Burgess v. Sewerage & Water Board of New Orleans
187 So. 3d 49
| La. Ct. App. | 2016Background
- On Oct. 13, 2008, Darvel Burgess (employee) was injured at work; the Sewerage & Water Board of New Orleans (S&WB) paid compensation and some medical benefits.
- S&WB instituted a pharmacy program (Corvel/Caremark) and notified employees they must use the program; Burgess signed an acknowledgement in 2011.
- Burgess used Injured Workers Pharmacy (IWP); S&WB notified IWP it was not an approved provider and refused to pay IWP bills.
- Burgess filed a disputed claim asserting unpaid prescription bills (IWP) and other medical bills; trial was submitted on briefs limited to those billing issues.
- The trial court ordered S&WB to pay IWP $13,110.82 and assessed penalties and attorney’s fees; S&WB appealed, arguing statutory limits and employer control over provider choice.
Issues
| Issue | Plaintiff's Argument | Defendant's Argument | Held |
|---|---|---|---|
| Who chooses the pharmacy for worker's-compensation prescriptions? | Burgess: employee has right to choose pharmacy; employer must pay for reasonable, necessary meds per La. R.S. 23:1203(A). | S&WB: employer can direct provider choice and invoke La. R.S. 23:1142(B) to limit/nonpay where provider not approved. | Court: choice of pharmacy belongs to the employee; La. R.S. 23:1203 governs, not 23:1142(B). |
| Whether La. R.S. 23:1142(B) limits employer liability for IWP bills to $750 or requires payor consent for nonapproved providers | Burgess: 23:1142(B) does not apply to prescription medication; employer must pay full reasonable charges within fee schedule. | S&WB: 23:1142(B) applies to nonemergency treatment/tests and allows limiting payor liability or requiring consent. | Court: 23:1142(B) not applicable to prescription drugs here; purpose is to curb unnecessary diagnostic testing, not let employers "bargain shop." |
| Whether S&WB properly denied payment after notifying employee and pharmacy of nonapproval | Burgess: employer’s notification does not strip employee of right to choose pharmacy; employer still obligated to pay necessary prescriptions. | S&WB: notification put IWP and Burgess on notice; employer was within rights to deny payment. | Court: employer notification insufficient to shift choice; judgment ordering reimbursement affirmed. |
| Applicability of out-of-state provider/reimbursement rules to IWP (raised in dissent) | Burgess: (implicit) reimbursement due as billed because meds were necessary and within fee schedule. | S&WB/Dissent: issues whether IWP qualifies as permissible out-of-state provider and whether reimbursement schedule limits payment; remand needed. | Majority: affirmed without addressing out-of-state provider/reimbursement schedule; dissent would remand for those determinations. |
Key Cases Cited
- Davis Plumbing Co., Inc. v. Burns, 967 So.2d 94 (Ala. Civ. App. 2007) (employee entitled to choose pharmacy under similar statute)

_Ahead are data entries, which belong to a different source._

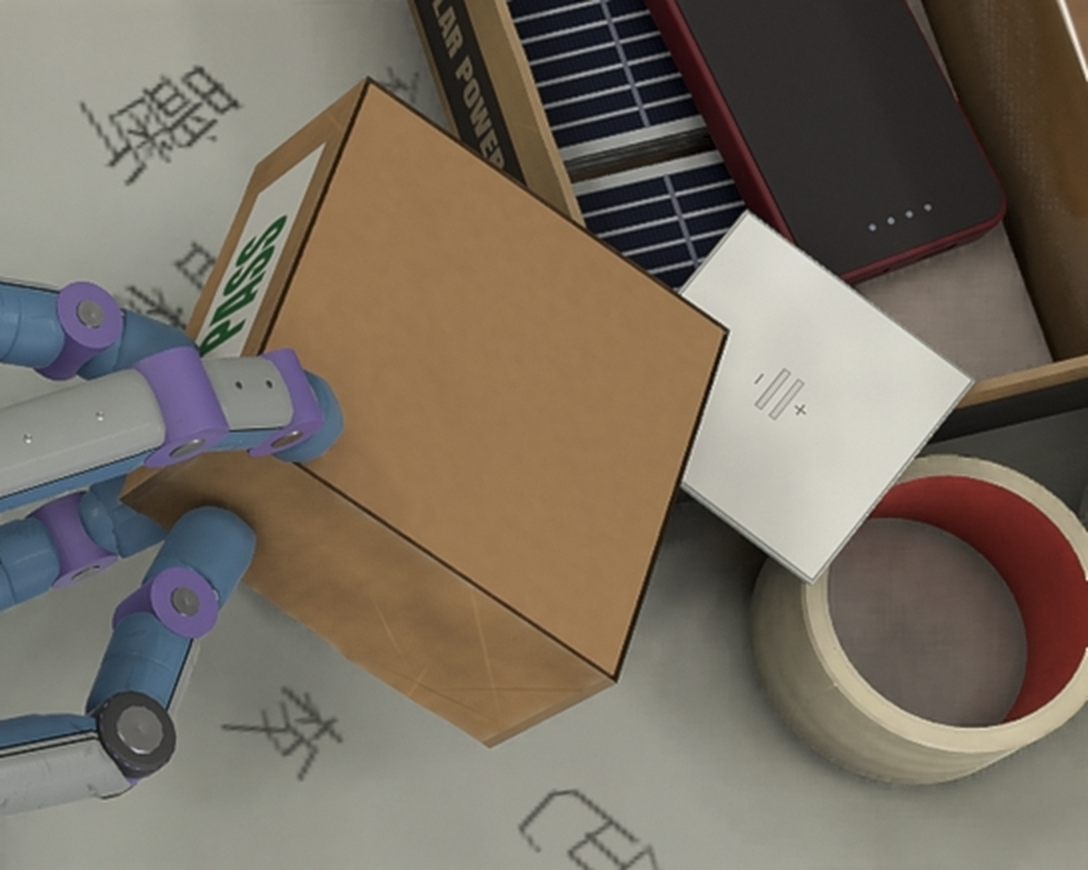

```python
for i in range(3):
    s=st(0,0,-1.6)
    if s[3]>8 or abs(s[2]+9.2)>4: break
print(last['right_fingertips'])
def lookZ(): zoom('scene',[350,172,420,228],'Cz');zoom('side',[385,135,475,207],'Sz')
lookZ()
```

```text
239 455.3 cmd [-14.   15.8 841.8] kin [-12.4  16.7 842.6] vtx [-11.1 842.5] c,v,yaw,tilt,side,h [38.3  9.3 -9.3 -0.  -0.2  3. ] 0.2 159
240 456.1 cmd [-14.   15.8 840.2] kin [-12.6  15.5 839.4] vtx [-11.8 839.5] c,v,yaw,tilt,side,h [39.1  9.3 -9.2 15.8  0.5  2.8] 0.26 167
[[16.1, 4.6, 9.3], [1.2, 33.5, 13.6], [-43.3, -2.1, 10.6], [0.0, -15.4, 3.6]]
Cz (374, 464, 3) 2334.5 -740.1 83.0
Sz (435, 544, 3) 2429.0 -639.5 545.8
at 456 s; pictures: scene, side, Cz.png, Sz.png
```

- Naron v. LIGA, 175 So.3d 475 (La. App. 2 Cir. 2015) (Second Circuit: choice of pharmacy belongs to employee)
- Bordelon v. Lafayette Consol. Gov’t, 149 So.3d 421 (La. App. 3 Cir. 2014) (Third Circuit: employer may direct pharmacy; contrary holding)

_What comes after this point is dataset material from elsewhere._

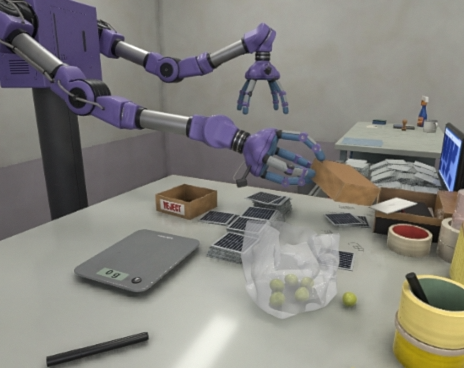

- Sigler v. Rand, 896 So.2d 189 (La. App. 3 Cir. 2004) (Third Circuit distinguished diagnostic providers from pharmacies; allowed employer direction of pharmacy)

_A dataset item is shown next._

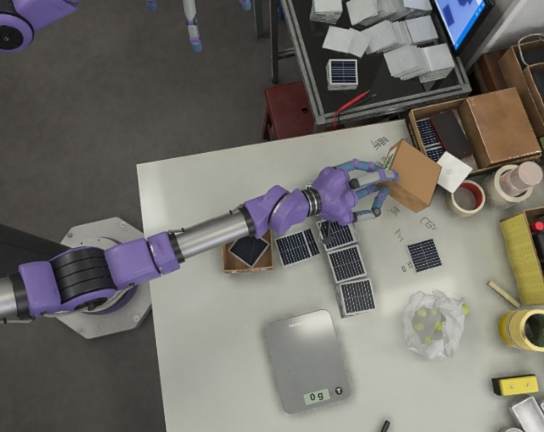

- Louisiana Clinic v. Patin’s Tire Service, 731 So.2d 525 (La. App. 3 Cir. 1999) (employee choice of diagnostic testing provider; employer may not dictate facility)
- Brown v. KTBS, Inc., 974 So.2d 784 (La. App. 2 Cir. 2008) (Second Circuit reasoning that employee may choose vendors for necessary devices/supplies)
- Rebel Distributors Corp. v. LUBA Workers’ Comp., 137 So.3d 91 (La. App. 3 Cir. 2014) (Third Circuit cases limiting recovery where payor consent issues arose; Chief Judge dissent argued meds not covered by 23:1142(B))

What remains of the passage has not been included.